Beauty Interview

Nachgefragt bei … Ulrich Lang New York

Roger Szmulewicz, Galerist, Fifty One Fine Art, Antwerpen; Foto: Erik Swain

„Die Seele aller Wesen ist ihr Duft“ – Immer und immer wieder habe ich darüber nachgedacht, wie ich die einleitenden Worte für dieses Interview beginnen könnte, um meinem Gesprächspartner annähernd gerecht werden zu können. Ungelogen, es war nicht leicht und keinesfalls wollte ich bei meiner Wortwahl reißerisch oder anwerbend klingen.
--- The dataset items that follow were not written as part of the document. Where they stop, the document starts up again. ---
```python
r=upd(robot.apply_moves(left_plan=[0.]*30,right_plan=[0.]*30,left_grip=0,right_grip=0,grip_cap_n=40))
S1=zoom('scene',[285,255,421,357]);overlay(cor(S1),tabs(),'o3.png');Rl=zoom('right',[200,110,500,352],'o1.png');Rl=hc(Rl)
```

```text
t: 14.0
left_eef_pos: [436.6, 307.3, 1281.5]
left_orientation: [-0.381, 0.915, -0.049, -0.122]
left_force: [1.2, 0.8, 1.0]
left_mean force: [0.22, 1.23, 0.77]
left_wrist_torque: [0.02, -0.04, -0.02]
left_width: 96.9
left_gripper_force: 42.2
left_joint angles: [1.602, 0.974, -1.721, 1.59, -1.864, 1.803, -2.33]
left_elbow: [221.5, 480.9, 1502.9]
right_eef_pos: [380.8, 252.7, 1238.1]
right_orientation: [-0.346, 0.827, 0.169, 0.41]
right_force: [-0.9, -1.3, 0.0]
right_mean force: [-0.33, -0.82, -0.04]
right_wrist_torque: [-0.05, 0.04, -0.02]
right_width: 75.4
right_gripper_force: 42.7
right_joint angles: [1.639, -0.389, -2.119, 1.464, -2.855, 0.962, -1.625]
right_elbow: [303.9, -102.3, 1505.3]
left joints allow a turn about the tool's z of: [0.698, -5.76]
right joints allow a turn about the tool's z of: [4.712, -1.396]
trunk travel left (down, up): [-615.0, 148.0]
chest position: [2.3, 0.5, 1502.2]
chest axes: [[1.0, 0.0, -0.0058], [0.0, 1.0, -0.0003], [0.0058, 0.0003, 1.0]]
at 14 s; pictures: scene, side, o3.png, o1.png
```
Denn wenn es genau zwei Attribute gibt, die einem beim Namen Ulrich Lang definitiv nicht im Kopf herumschwirren, dann sind es wohl diese. Vielmehr hat der feinsinnige Parfümdesigner (für Menschen wie ihn ist wohl der französisch-elegante Ausdruck „créateur“ erschaffen worden) mit ULRICH LANG NEW YORK eine Duftästhetik geschaffen, die bis heute seinesgleichen sucht. Deshalb aus vollem Herzen und ganz ungeniert ein Süßkind-Zitat aus dem Roman „Das Parfum“ zur Einleitung. Ich kann mich noch genau daran erinnern, wie ich das erste Mal an meinem ersten „Lightscape“-Flakon genestelt habe und anschließend die ersten zwei Spritzer Willkommen heißen durfte. Der Duft ist mittlerweile aufgebraucht, die Treue zu ULNY aber ungebrochen. Darf ich vorstellen, Ulrich…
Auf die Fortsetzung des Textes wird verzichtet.